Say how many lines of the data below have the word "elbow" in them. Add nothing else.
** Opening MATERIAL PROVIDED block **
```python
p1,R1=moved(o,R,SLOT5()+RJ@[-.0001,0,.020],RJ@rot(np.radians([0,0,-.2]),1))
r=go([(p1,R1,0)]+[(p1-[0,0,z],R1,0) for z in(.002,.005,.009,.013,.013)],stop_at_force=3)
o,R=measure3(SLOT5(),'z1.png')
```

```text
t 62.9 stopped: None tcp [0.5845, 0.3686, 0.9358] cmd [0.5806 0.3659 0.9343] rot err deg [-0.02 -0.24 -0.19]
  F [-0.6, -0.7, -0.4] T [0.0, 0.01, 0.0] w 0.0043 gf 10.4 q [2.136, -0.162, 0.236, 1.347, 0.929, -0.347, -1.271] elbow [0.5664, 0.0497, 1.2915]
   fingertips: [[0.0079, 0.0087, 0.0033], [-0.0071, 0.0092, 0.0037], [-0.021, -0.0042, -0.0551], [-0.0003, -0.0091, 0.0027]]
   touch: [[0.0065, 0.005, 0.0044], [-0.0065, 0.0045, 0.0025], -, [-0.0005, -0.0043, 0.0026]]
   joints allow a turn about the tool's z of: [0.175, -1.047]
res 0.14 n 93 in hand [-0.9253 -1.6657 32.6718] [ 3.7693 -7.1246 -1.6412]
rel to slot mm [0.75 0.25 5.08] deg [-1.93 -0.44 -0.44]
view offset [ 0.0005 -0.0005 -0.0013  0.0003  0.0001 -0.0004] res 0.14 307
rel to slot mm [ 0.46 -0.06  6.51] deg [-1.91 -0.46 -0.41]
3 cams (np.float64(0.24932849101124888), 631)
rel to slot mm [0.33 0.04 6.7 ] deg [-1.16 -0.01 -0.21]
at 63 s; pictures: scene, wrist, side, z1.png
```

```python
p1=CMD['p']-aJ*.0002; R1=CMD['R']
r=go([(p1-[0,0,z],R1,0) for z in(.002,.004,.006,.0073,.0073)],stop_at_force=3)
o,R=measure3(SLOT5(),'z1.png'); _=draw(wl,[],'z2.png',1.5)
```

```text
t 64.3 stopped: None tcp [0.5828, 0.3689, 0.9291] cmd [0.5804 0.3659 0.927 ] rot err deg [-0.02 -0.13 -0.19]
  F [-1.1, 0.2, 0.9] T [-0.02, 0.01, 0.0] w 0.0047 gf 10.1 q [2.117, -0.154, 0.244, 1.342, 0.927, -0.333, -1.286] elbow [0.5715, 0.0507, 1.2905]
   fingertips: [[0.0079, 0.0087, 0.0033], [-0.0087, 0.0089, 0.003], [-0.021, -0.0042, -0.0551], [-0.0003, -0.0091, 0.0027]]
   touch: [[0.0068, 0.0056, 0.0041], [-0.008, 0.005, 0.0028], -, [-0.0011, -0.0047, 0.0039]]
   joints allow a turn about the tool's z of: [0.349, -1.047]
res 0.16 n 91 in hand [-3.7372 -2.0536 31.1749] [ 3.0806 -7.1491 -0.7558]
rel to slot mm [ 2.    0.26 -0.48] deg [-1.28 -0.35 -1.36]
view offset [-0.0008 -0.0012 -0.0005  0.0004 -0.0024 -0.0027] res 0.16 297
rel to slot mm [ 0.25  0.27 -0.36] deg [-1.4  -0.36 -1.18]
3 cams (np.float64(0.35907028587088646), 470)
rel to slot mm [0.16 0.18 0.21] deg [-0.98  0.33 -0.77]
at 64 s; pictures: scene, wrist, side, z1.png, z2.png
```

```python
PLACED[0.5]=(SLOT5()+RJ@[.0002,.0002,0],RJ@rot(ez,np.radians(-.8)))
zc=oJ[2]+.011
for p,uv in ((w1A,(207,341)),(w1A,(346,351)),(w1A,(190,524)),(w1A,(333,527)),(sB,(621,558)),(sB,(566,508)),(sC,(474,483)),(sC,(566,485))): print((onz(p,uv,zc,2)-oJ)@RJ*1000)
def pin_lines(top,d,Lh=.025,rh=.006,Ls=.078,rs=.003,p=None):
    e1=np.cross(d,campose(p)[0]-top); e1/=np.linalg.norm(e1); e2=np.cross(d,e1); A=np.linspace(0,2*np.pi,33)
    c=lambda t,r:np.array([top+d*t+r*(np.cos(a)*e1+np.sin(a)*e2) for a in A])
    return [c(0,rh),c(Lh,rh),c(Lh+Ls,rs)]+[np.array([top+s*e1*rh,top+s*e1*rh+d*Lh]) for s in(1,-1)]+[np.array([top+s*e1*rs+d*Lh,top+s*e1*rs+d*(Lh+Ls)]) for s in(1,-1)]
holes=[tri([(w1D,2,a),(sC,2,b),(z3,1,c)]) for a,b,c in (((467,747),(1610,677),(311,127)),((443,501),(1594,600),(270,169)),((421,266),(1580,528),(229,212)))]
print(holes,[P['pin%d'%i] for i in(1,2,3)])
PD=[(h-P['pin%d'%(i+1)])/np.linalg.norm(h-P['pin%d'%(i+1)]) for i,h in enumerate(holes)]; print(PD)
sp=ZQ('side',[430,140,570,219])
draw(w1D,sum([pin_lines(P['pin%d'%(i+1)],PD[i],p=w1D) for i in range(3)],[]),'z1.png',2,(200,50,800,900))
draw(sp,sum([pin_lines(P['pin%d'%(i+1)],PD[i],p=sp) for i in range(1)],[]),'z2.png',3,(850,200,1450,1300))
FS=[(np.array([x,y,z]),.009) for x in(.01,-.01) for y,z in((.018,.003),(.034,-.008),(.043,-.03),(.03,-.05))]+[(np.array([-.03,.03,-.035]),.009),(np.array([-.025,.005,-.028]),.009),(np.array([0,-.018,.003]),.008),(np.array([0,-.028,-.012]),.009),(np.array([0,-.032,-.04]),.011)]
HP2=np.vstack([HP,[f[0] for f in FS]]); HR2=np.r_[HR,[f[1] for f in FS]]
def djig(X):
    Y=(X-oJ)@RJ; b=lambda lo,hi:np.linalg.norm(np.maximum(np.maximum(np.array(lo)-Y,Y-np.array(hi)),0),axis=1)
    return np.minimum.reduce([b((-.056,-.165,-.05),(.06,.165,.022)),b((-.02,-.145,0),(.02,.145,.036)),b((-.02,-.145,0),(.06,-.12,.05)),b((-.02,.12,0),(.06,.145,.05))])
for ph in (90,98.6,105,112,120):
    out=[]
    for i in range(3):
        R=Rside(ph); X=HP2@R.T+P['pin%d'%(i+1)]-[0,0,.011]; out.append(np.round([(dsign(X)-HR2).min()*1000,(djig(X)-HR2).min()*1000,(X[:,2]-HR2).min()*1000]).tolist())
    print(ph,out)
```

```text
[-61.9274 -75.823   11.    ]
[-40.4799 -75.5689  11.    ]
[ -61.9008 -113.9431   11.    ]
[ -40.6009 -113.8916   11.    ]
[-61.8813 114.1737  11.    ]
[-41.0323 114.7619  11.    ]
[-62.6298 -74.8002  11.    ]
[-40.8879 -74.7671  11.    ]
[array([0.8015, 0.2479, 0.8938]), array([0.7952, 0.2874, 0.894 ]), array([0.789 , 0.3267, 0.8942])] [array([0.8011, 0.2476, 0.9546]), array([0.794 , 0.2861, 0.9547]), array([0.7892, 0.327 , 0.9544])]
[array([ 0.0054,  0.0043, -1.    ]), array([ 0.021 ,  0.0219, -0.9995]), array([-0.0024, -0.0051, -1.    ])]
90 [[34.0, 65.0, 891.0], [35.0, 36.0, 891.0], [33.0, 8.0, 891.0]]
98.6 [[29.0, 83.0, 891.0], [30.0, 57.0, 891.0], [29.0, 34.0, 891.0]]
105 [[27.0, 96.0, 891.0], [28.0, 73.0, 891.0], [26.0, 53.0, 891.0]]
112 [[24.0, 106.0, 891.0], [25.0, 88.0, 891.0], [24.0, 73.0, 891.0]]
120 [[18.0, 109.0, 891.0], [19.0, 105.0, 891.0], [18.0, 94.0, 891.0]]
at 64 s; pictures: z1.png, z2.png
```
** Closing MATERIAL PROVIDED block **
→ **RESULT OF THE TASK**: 2